ただし、身分証明書や緊急連絡先が必要になる場合もあります。すべてを省くのではなく、薄いカードケースや小型ポーチにまとめておくと安心です。
スマートフォンと財布は分けたほうがよいですか?
基本的には、分けて収納するほうが傷や圧迫を防ぎやすくなります。特に鍵や硬貨とスマートフォンを同じ場所に入れると、画面や本体に傷がつくことがあります。
一方で、スマートフォンと財布を一緒に収納できるサイクリングウォレットもあります。仕切りがあるか、内部で動かないかを確認できれば、荷物を減らす目的では便利な選択肢です。
ズボンのポケットに財布を入れても大丈夫ですか?
短い距離で、ゆったりした姿勢の自転車に乗る程度なら使えない方法ではありません。
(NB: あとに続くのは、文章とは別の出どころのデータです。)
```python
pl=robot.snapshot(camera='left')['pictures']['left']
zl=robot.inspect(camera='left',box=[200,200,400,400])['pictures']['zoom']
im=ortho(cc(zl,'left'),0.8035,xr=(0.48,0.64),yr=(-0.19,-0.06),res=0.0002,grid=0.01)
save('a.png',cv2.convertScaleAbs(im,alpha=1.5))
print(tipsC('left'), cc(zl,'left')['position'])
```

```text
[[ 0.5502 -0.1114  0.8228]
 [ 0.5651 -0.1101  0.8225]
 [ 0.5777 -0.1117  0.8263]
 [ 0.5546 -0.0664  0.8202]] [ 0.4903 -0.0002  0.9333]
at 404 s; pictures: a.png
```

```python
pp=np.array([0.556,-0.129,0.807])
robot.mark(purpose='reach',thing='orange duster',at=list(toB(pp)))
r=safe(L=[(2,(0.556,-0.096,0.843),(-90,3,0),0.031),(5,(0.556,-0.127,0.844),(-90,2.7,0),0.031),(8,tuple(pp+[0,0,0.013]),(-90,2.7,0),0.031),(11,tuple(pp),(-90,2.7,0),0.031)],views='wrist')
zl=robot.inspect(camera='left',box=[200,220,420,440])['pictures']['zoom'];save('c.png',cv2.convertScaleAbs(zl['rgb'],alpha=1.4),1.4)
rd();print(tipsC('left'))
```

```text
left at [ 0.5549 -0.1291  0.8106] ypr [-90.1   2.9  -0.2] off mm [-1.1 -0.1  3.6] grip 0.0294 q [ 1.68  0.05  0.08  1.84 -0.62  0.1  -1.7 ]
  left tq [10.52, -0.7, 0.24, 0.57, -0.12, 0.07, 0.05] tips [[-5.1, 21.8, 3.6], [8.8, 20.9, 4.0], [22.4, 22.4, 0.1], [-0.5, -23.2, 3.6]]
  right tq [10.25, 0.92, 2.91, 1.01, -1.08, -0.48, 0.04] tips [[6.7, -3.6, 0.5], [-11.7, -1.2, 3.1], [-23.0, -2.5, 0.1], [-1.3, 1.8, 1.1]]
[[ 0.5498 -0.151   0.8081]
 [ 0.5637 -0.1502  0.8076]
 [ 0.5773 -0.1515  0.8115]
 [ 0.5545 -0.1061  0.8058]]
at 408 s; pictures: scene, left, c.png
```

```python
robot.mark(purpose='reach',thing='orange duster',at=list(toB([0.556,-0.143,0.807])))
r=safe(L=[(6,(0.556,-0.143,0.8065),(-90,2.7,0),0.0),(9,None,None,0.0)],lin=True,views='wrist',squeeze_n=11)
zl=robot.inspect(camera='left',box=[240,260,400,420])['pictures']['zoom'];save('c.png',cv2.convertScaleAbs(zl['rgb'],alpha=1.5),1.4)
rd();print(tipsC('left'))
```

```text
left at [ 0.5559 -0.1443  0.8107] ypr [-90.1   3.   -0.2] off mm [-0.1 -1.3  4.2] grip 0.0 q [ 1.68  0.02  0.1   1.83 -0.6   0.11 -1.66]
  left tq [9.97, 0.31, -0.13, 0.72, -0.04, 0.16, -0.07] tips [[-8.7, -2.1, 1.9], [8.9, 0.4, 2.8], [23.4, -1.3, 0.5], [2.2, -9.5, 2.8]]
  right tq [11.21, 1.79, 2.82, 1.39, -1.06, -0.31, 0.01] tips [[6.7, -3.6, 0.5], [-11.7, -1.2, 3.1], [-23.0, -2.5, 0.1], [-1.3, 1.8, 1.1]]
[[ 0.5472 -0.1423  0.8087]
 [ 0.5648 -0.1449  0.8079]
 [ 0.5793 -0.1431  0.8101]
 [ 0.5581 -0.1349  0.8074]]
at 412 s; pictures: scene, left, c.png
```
ただ、前傾姿勢では財布が体に当たりやすく、汗で濡れたり、乗り降りの際に落としたりする心配があります。
使う場合は、ファスナー付きのポケットを選び、財布を薄いものにしましょう。長距離や本格的なサイクリングでは、バッグやジャージのファスナーポケットのほうが快適です。
サイクリングの財布は「必要最小限+固定」が正解
迷ったら収納場所をこう選ぶ
短時間の街乗りなら、ファスナー付きのサイクルジャージポケット。財布以外の荷物も持つならサドルバッグ、走行中の出し入れを重視するならトップチューブバッグが使いやすいでしょう。
普段着で走ることが多い人は、バッグを一つ用意しておくと収納に悩みにくくなります。逆に、荷物を極限まで減らしたい人は、薄型のサイクリングウォレットが向いています。
出発前の確認を習慣にする
財布の中身を必要なものだけに絞り、防水対策をして、ファスナーや固定具を確認する。この流れを習慣にすれば、落下や水濡れのリスクは抑えられます。
サイクリングで財布をどこに入れるかに、唯一の正解があるわけではありません。走る距離、服装、立ち寄り先、持ち物の量に合わせて、無理なく続けられる収納方法を選んでくださいね。